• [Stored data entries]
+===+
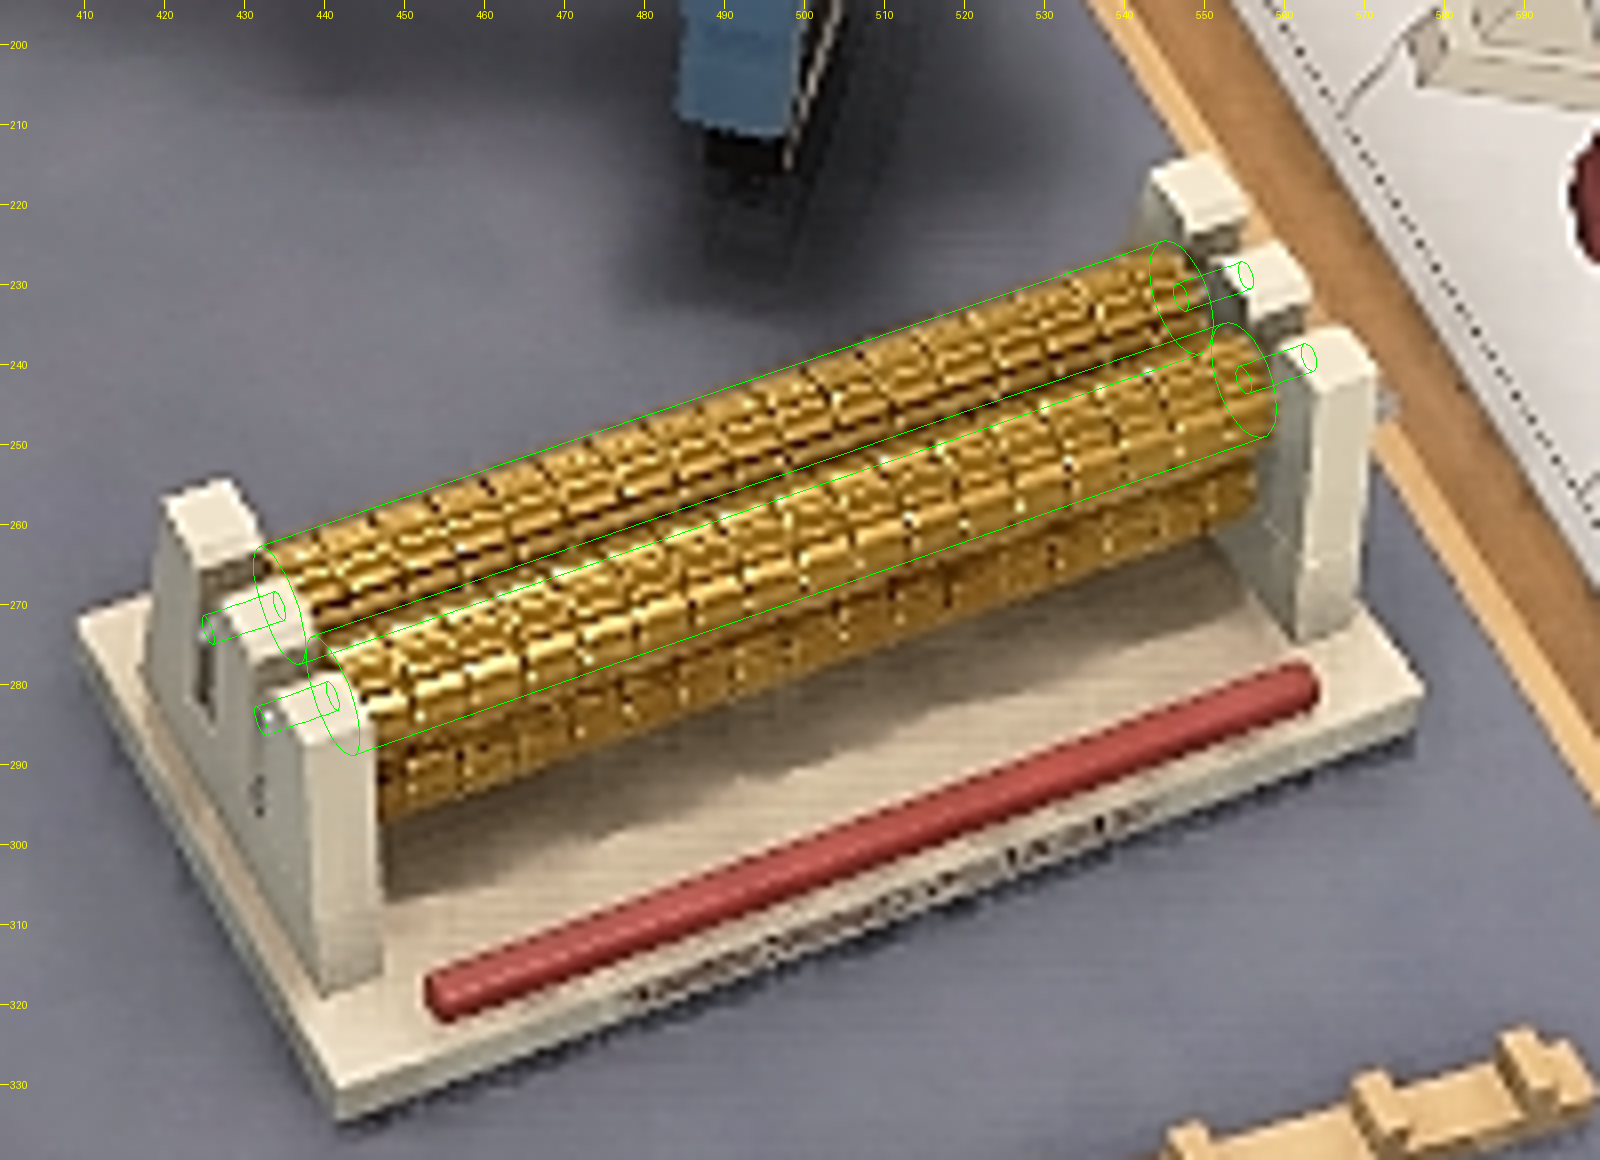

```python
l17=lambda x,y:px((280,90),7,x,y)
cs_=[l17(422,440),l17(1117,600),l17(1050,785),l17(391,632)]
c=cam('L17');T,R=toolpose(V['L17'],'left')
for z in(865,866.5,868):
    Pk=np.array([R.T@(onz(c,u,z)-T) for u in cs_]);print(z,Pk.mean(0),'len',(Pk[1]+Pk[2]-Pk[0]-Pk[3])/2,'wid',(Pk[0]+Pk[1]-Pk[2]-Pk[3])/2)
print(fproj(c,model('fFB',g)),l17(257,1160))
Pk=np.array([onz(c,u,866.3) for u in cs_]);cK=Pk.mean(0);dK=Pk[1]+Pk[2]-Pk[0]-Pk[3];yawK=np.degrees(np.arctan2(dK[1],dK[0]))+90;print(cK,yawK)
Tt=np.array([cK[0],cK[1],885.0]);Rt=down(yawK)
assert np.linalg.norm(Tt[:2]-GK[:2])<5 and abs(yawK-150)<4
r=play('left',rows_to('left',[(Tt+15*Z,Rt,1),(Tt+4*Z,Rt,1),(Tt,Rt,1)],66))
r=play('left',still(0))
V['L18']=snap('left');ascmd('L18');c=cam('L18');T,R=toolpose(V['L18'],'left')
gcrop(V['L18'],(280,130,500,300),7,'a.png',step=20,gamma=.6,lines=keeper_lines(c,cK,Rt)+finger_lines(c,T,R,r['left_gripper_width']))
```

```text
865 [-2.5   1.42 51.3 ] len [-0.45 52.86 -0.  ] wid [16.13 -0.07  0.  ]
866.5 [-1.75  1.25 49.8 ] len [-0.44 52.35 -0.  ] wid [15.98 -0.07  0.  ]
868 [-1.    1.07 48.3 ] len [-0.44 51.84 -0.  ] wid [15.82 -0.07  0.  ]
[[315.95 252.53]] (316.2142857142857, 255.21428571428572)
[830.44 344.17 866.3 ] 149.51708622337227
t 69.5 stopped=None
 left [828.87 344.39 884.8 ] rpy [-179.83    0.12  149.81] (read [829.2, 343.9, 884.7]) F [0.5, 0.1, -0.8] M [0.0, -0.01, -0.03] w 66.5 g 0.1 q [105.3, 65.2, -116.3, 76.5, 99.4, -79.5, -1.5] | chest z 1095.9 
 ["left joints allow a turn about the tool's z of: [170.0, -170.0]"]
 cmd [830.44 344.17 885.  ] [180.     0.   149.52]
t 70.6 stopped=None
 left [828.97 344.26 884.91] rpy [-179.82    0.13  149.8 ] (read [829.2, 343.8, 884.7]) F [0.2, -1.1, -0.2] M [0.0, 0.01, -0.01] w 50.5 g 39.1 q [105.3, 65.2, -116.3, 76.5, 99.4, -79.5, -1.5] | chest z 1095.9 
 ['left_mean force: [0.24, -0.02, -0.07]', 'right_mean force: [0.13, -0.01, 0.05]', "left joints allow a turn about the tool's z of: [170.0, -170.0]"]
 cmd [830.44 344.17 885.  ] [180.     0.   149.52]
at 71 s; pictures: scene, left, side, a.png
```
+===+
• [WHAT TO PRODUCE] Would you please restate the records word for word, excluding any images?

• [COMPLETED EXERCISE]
```python
l17=lambda x,y:px((280,90),7,x,y)
cs_=[l17(422,440),l17(1117,600),l17(1050,785),l17(391,632)]
c=cam('L17');T,R=toolpose(V['L17'],'left')
for z in(865,866.5,868):
    Pk=np.array([R.T@(onz(c,u,z)-T) for u in cs_]);print(z,Pk.mean(0),'len',(Pk[1]+Pk[2]-Pk[0]-Pk[3])/2,'wid',(Pk[0]+Pk[1]-Pk[2]-Pk[3])/2)
print(fproj(c,model('fFB',g)),l17(257,1160))
Pk=np.array([onz(c,u,866.3) for u in cs_]);cK=Pk.mean(0);dK=Pk[1]+Pk[2]-Pk[0]-Pk[3];yawK=np.degrees(np.arctan2(dK[1],dK[0]))+90;print(cK,yawK)
Tt=np.array([cK[0],cK[1],885.0]);Rt=down(yawK)
assert np.linalg.norm(Tt[:2]-GK[:2])<5 and abs(yawK-150)<4
r=play('left',rows_to('left',[(Tt+15*Z,Rt,1),(Tt+4*Z,Rt,1),(Tt,Rt,1)],66))
r=play('left',still(0))
V['L18']=snap('left');ascmd('L18');c=cam('L18');T,R=toolpose(V['L18'],'left')
gcrop(V['L18'],(280,130,500,300),7,'a.png',step=20,gamma=.6,lines=keeper_lines(c,cK,Rt)+finger_lines(c,T,R,r['left_gripper_width']))
```

```text
865 [-2.5   1.42 51.3 ] len [-0.45 52.86 -0.  ] wid [16.13 -0.07  0.  ]
866.5 [-1.75  1.25 49.8 ] len [-0.44 52.35 -0.  ] wid [15.98 -0.07  0.  ]
868 [-1.    1.07 48.3 ] len [-0.44 51.84 -0.  ] wid [15.82 -0.07  0.  ]
[[315.95 252.53]] (316.2142857142857, 255.21428571428572)
[830.44 344.17 866.3 ] 149.51708622337227
t 69.5 stopped=None
 left [828.87 344.39 884.8 ] rpy [-179.83    0.12  149.81] (read [829.2, 343.9, 884.7]) F [0.5, 0.1, -0.8] M [0.0, -0.01, -0.03] w 66.5 g 0.1 q [105.3, 65.2, -116.3, 76.5, 99.4, -79.5, -1.5] | chest z 1095.9 
 ["left joints allow a turn about the tool's z of: [170.0, -170.0]"]
 cmd [830.44 344.17 885.  ] [180.     0.   149.52]
t 70.6 stopped=None
 left [828.97 344.26 884.91] rpy [-179.82    0.13  149.8 ] (read [829.2, 343.8, 884.7]) F [0.2, -1.1, -0.2] M [0.0, 0.01, -0.01] w 50.5 g 39.1 q [105.3, 65.2, -116.3, 76.5, 99.4, -79.5, -1.5] | chest z 1095.9 
 ['left_mean force: [0.24, -0.02, -0.07]', 'right_mean force: [0.13, -0.01, 0.05]', "left joints allow a turn about the tool's z of: [170.0, -170.0]"]
 cmd [830.44 344.17 885.  ] [180.     0.   149.52]
at 71 s; pictures: scene, left, side, a.png
```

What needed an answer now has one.